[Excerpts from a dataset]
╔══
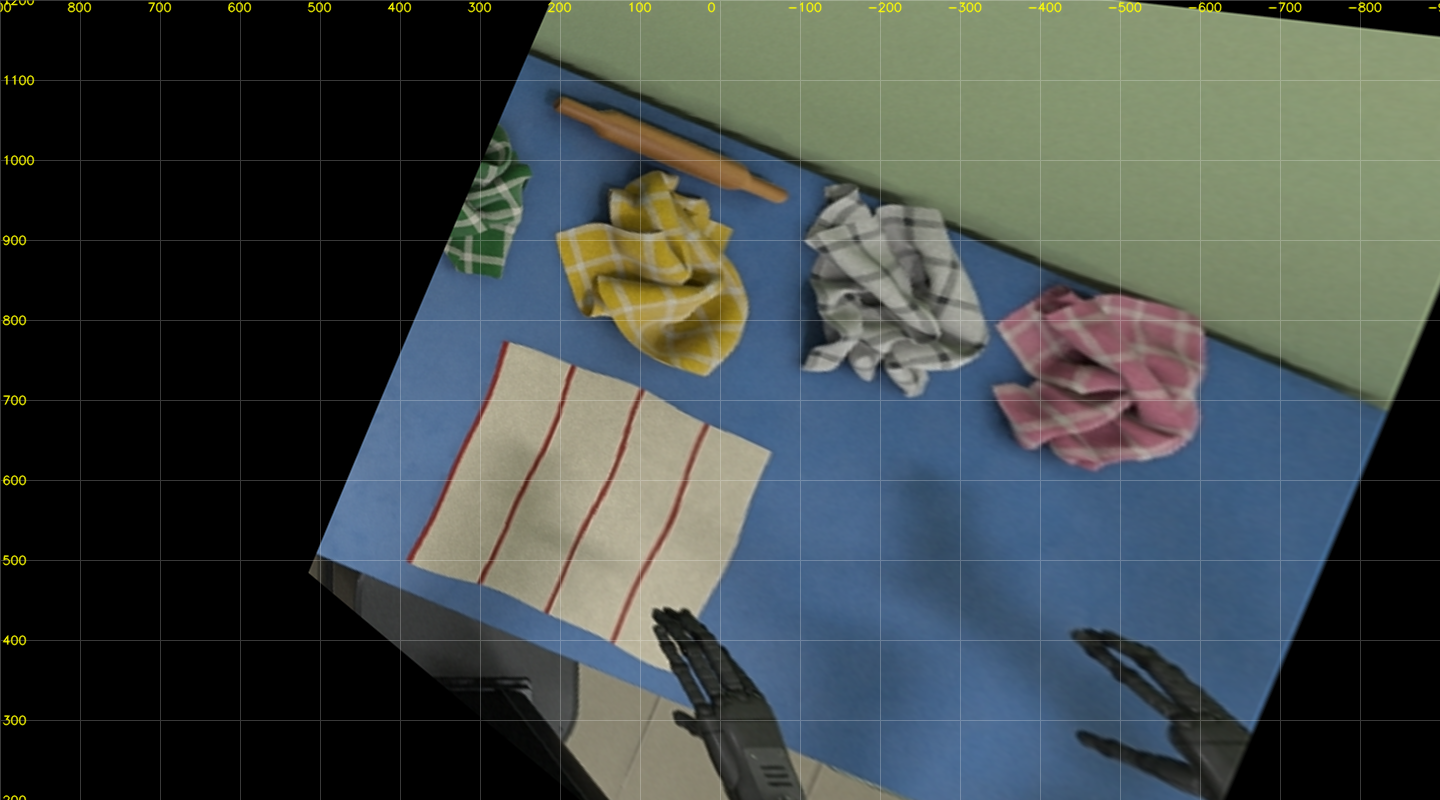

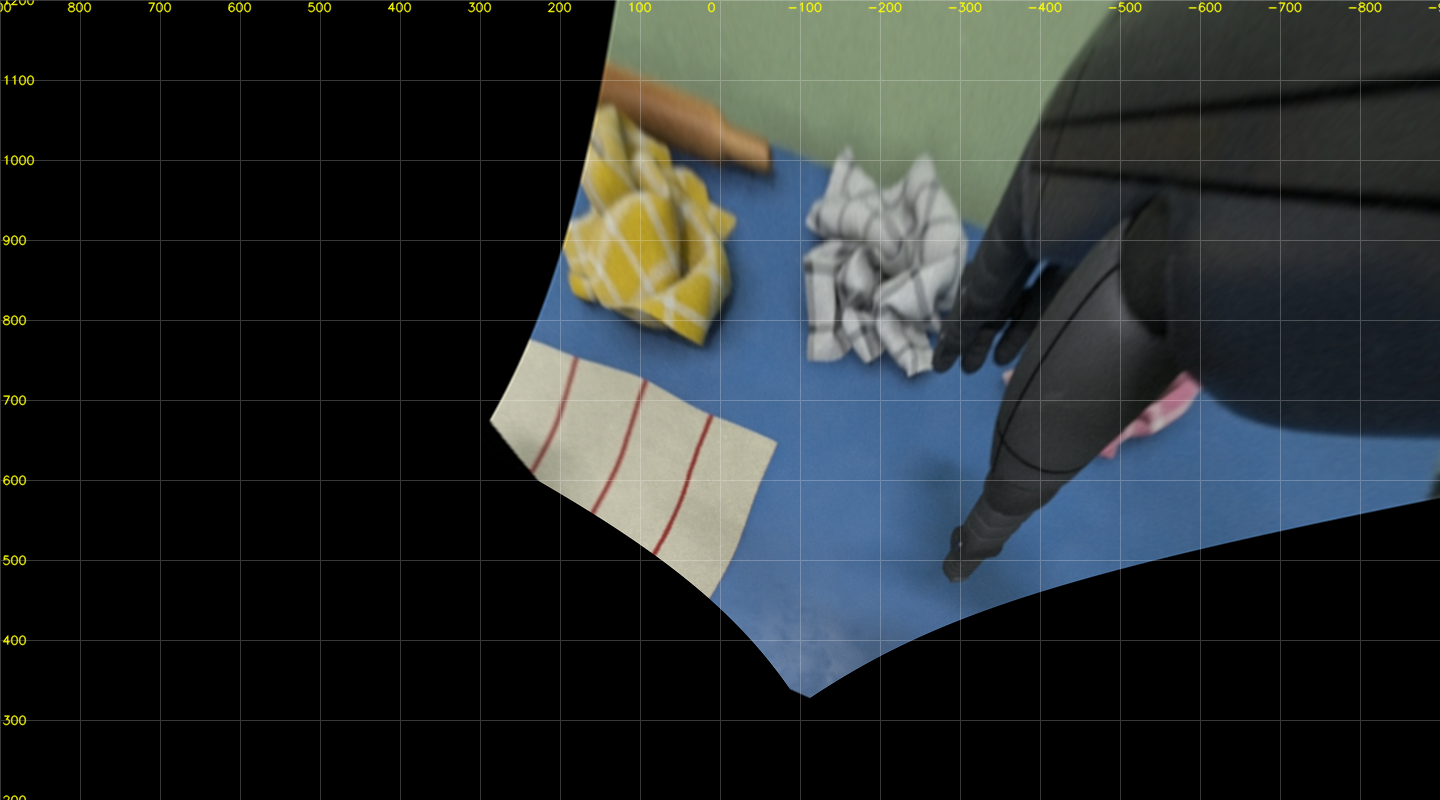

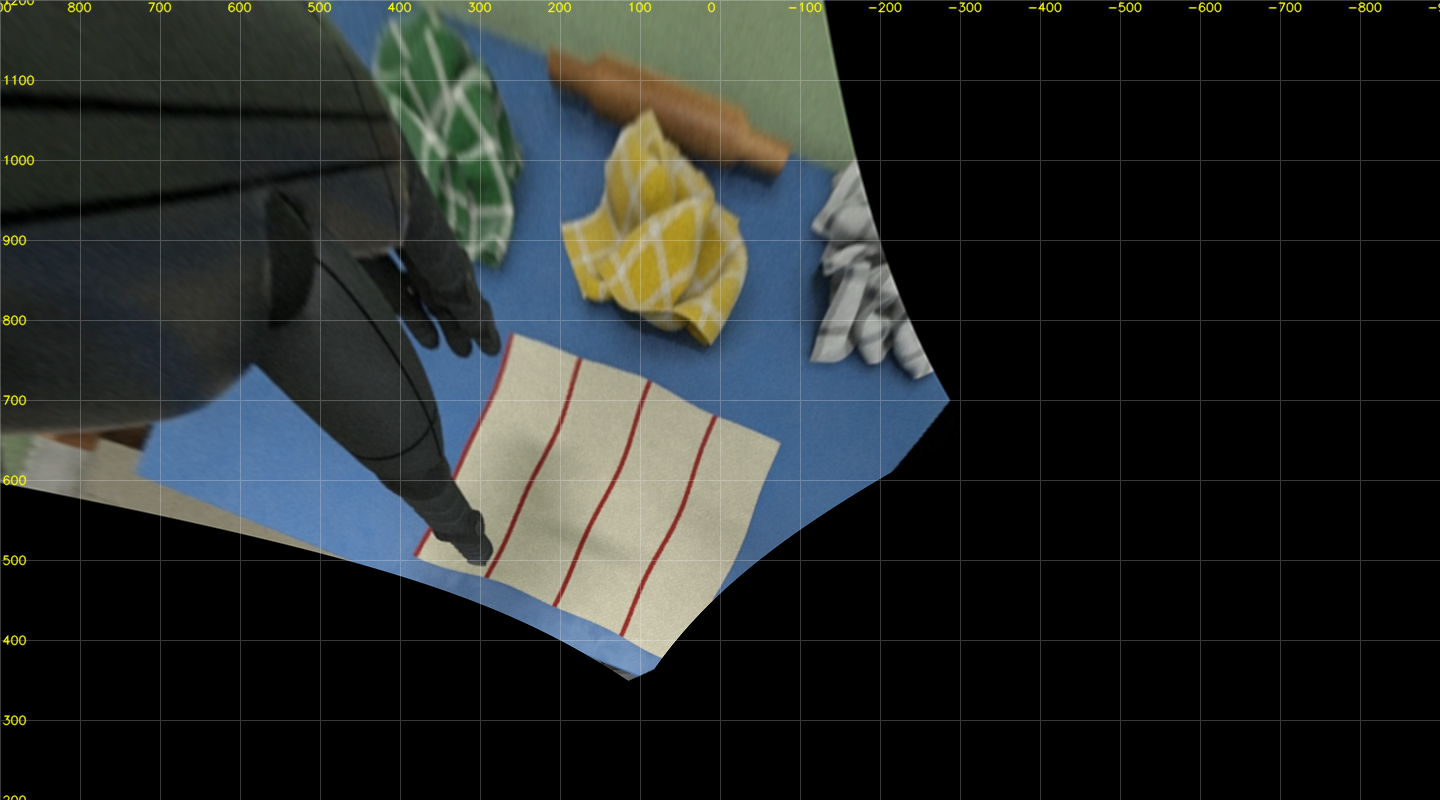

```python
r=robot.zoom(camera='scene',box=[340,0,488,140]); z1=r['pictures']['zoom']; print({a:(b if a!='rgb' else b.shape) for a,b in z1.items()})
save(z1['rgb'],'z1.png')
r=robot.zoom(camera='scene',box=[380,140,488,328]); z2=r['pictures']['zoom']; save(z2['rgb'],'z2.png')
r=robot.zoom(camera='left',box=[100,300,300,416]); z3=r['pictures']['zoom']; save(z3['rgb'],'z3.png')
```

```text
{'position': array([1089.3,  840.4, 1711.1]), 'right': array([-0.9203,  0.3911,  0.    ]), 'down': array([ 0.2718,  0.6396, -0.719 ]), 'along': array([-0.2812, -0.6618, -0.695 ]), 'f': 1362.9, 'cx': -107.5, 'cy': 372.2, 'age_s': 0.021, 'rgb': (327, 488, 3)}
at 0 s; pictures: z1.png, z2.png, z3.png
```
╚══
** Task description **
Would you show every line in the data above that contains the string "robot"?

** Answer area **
r=robot.zoom(camera='scene',box=[340,0,488,140]); z1=r['pictures']['zoom']; print({a:(b if a!='rgb' else b.shape) for a,b in z1.items()})
r=robot.zoom(camera='scene',box=[380,140,488,328]); z2=r['pictures']['zoom']; save(z2['rgb'],'z2.png')
r=robot.zoom(camera='left',box=[100,300,300,416]); z3=r['pictures']['zoom']; save(z3['rgb'],'z3.png')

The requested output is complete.